Indeed, while the aim is to capture the spirit of the N64 era, Playtonic has more ambitious plans for Yooka-Laylee. The main hub environment will be expandable, with the game’s Pagie collectables (twice referred to as Jiggies during our visit) unlocking new areas. And the equivalent of Jinjos will, Price says, “be more involved”. Mayles elaborates: “Initially, we were going to have one ghost in different colours; now we’ve got five different types that you have to do different things [to catch]. There’s a cloaked one you reveal with the bat’s sonar, a scary one that’s always going to attack you, one with a big mouth that you’ll probably have to throw something in, a standard one, and, finally, this wispy one, who’ll be hard to get.” Environments will also be ability-gated, with Yooka and Laylee’s skills expanding far beyond a tongue-grapple and sonar.
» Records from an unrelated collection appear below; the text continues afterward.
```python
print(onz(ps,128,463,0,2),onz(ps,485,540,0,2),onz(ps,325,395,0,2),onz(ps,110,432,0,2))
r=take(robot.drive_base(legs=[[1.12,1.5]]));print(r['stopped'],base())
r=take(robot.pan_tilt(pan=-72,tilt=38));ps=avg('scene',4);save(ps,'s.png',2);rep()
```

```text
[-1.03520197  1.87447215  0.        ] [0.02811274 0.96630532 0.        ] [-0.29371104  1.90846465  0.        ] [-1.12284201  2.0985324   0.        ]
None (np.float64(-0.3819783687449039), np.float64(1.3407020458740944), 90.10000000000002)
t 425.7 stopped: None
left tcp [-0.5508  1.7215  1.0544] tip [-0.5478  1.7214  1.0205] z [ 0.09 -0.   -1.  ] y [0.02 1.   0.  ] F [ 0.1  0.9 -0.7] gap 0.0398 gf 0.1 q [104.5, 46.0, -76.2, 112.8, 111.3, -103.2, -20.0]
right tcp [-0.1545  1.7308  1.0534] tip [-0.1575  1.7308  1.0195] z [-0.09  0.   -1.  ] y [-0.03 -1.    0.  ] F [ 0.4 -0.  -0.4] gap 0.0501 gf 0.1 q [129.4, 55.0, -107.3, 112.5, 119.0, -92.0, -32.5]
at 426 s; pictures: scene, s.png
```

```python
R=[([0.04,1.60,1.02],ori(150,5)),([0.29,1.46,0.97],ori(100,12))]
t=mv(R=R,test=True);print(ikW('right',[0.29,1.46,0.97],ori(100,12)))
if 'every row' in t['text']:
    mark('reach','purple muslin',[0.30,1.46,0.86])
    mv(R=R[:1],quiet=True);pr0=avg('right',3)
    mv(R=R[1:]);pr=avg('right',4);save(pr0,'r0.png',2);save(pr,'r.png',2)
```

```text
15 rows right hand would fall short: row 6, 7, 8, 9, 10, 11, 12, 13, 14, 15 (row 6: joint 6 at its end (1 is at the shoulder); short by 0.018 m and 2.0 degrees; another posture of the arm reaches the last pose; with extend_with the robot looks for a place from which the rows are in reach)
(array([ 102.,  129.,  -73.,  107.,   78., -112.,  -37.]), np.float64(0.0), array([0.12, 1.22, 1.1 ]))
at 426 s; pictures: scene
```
None of these ideas is hugely novel, but it’s evident the team is keen for the game not to degenerate into a mindless collectathon. There will be items to pick up, in other words, but they’ll be more meaningfully integrated.

Yooka-Laylee

What we’ve seen is merely a promising start, but the team has already achieved a surprising amount in a relatively short time. Senior software engineer Jens Restemeier attributes the speed at which Playtonic was able to make that gameplay teaser to the immediacy and flexibility of Unity. “It’s the first engine where you can load up the editor, put some objects in and just play around with them immediately,” he says. “It gives us Xbox support, PlayStation support, and Wii U support. We would not be at this stage if we’d had to make our own engine.”

Even with Unity’s help, Price admits that Playtonic will require extra manpower to meet a planned October 2016 release. With some private funding in place, it has more than the Kickstarter money to play around with, though it’s under no illusions that to achieve the level of quality and polish it’s seeking  will require substantial effort. It does no harm, of course, that the core team members already know each other very well, and have years of experience within the genre from which to draw. Not only that, but the prospect of working long hours and enduring late-night finishes is naturally more appealing when the project is entirely your own. “We have that creative autonomy now,” Price says. “Everyone just comes in and does their job and there’s that level of trust [between us]. It’s taken a long time to get the right mix of people, but we’ve got guys who are experts at making this kind of game. And hopefully, if we get a big hit, we can expand the team even more.”